Simone Patacchiola

Personal information
- Date of birth: 10 February 1991 (age 34)
- Place of birth: Rieti, Italy
- Position(s): Defender

Team information
- Current team: Latte Dolce

Youth career
- Rieti
- 2008–2011: Sampdoria
- 2010: → Foligno (loan)

Senior career*
- Years: Team / Apps / (Gls)
- 2011–2013: Sampdoria / 0 / (0)
- 2011–2012: → Prato (loan) / 9 / (0)
- 2012: → Alessandria (loan) / 4 / (0)
- 2012–2013: → Portogruaro (loan) / 31 / (3)
- 2013–2014: Castiglione / 10 / (0)
- 2014: Selargius Calcio / 13 / (4)
- 2014–2015: Rieti / 11 / (1)
- 2015: Gualdo
- 2015–2016: Vis Subiaco / 30 / (8)
- 2016: Madre Pietra Daunia / 11 / (1)
- 2016–2017: Latte Dolce / 17 / (1)
- 2017: Chieti
- 2017–2021: Latte Dolce / 79 / (5)
- 2021–2023: Ossese
- 2023–: Latte Dolce / 13 / (0)

= Simone Patacchiola =

Italian footballer

Simone Patacchiola (born 10 February 1991) is an Italian professional footballer who plays for Serie D club Latte Dolce as a defender.

==Biography==
Patacchiola was a youth product of Rieti. In August 2008 he was signed by Sampdoria in temporary deal.
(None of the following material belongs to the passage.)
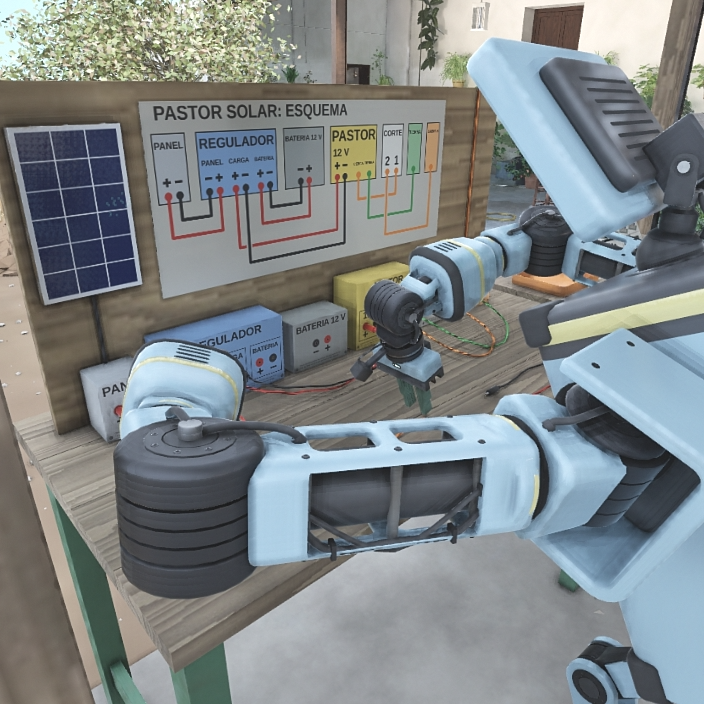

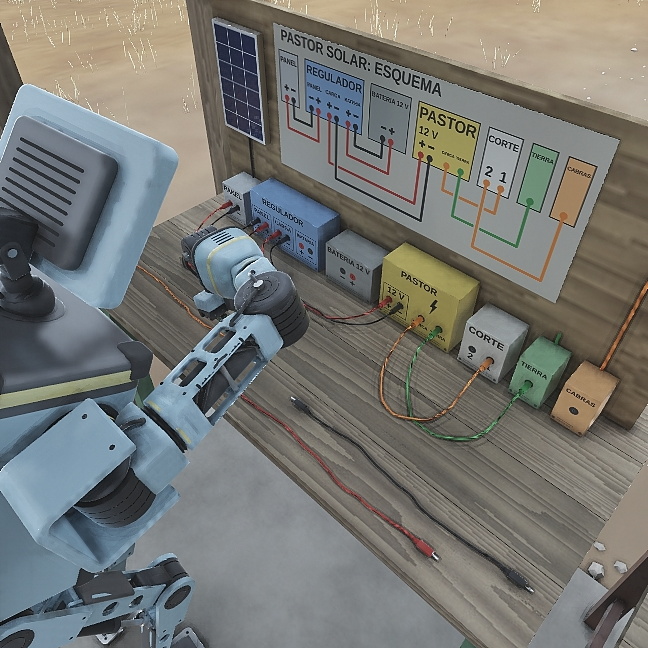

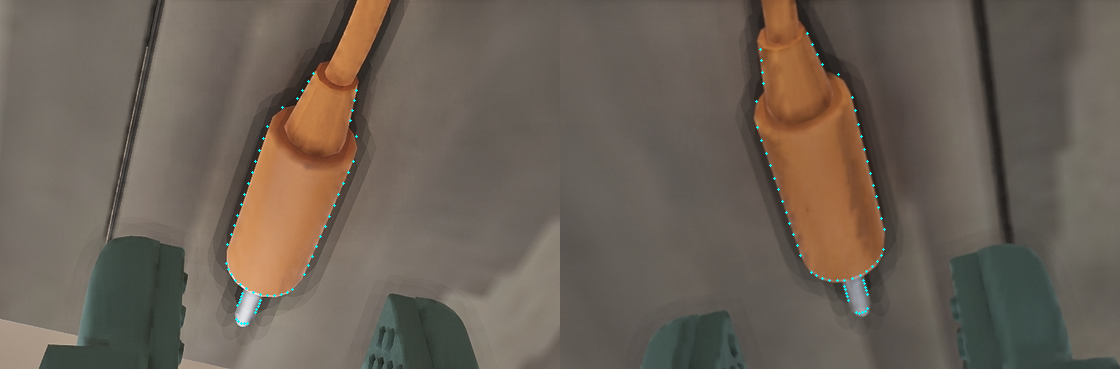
On 8 July 2009 the Genoese club signed him outright for €80,000 in 3-year "young professional" contract. Circa 2010 his contract was extended to 30 June 2013. In 2011 Patacchiola left for Prato in temporary deal, in Lega Pro Prima Divisione (Italian third division until 2014). On 13 January 2012 he left for Alessandria in another temporary deal, in Lega Pro Seconda Divisione (Italian fourth division until 2014). On 31 August 2012 Sampietro joined third division team Portogruaro along with Gianluca Sampietro. On 18 July 2013 Patacchiola left for Castiglione outright. The club finished as the 16th of Group A, thus relegated to Serie D.